Boston Public Schools and the Boston Teachers Union reached an agreement on ways to keep students and teachers safe with in-person learning Sunday night.

The four schools reopening Monday are the Carter School, Horace Mann School for the Deaf and Hard of Hearing, McKinley Schools, and Henderson Inclusion School.

"This framework that reflects the common sense solutions advocated for by union educators will make the in-person learning experience safer and higher quality for our students with the greatest needs,” said Boston Teachers Union President Jessica Tang. “Our goal has always been to get our students the services they need as quickly as possible and are pleased that our highest needs students at these four schools are able to resume in person learning."

The agreement implements added provisions to prevent coronavirus from spreading within school buildings including additional personal protective equipment, improved ventilation systems such as portable air purifiers and additional coronavirus testing protocols.

Teachers at these schools will have access to free weekly tests.
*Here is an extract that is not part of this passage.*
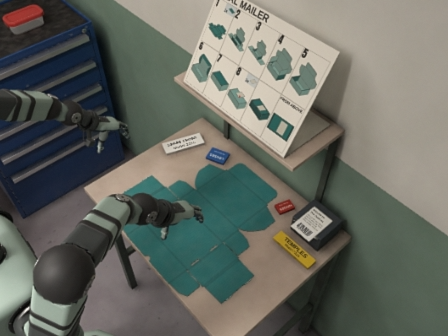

"Due to the global pandemic, many of our students have gone too long without the critical in-person services that they require for their continued health and well-being,” Boston Superintendent Brenda Cassellius said. “I am thankful to the many hardworking teachers, school leaders and staff at these four schools, and all of our schools, who serve our children and families every day, especially during these very trying times.”  

The Teachers Union characterized the protocols as some of the best protections statewide.

Earlier in the school year, only the highest need students had been participating in classroom learning despite objections from the union. Boston Public Schools went fully remote in October due to a spike in coronavirus cases in the city.